Secara umum, keterbatasan dari analisis laporan keuangan
tersebut diantaranya:
1) Laporan keuangan dibuat antara waktu tertentu (interm report)
dan bukan merupakan laporan final
2) Analisa keuangan seringkali menggunakan rasio keuangan dari
tingkat solvabilitas , profitabilitas, pertumbuhan usaha. Namun
pada laporan keuangan ini ia tidak menggunakan ketiga rasio
tersebut.

D. Rekomendasi
Analisis laporan keuangan sangat berguna untuk mengevaluasi
kinerja keuangan perusahaan pada suatu periode tertentu. Hal ini
dapat menjadi acuan apakah perusahaan itu perlu dilakukan
perubahan atau tidak. Nilai pertumbuhan perusahaan harus
diasumsikan secara jelas agar mempermudah perhitungan dan
evaluasi untuk melakukan perubahan selanjutnya pada perusahaan.
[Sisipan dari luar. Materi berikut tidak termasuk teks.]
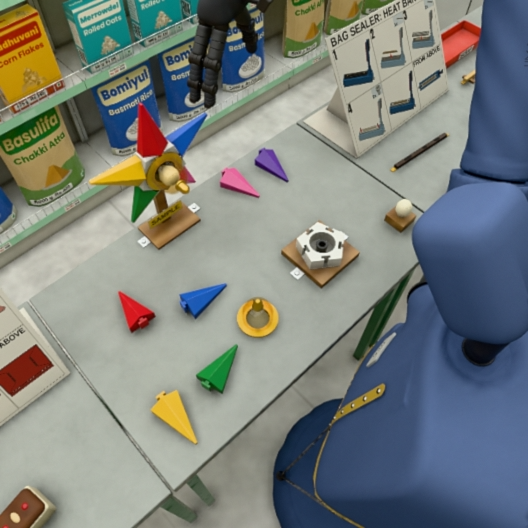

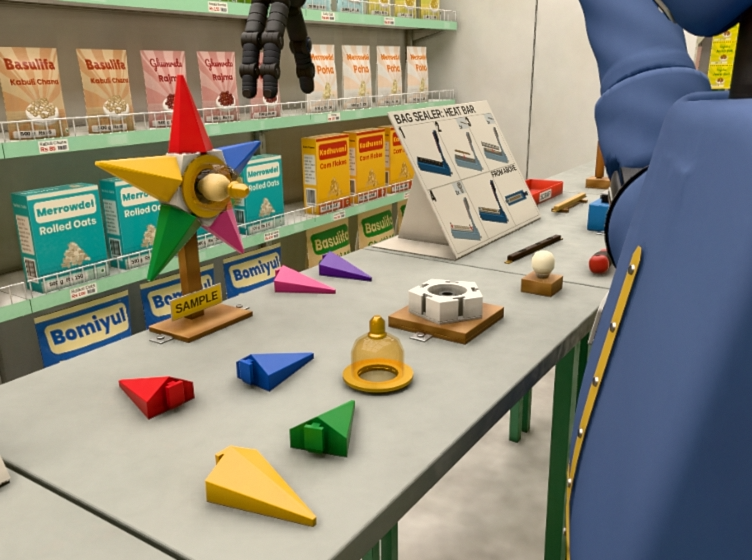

Jika perusahaan mengalami kerugian, maka yang perlu diperhatikan
adalah pada beban-beban yang ada dalam laporan keuangan
perusahaan. Beban yang tinggi akan mengurangi laba bersih
perusahaan. Oleh karena itu perusahaan bisa saja mengalami
kerugian apabila beban tersebut semakin bertambah tinggi dan
pertambahan nilai penjualan tidak begitu tinggi.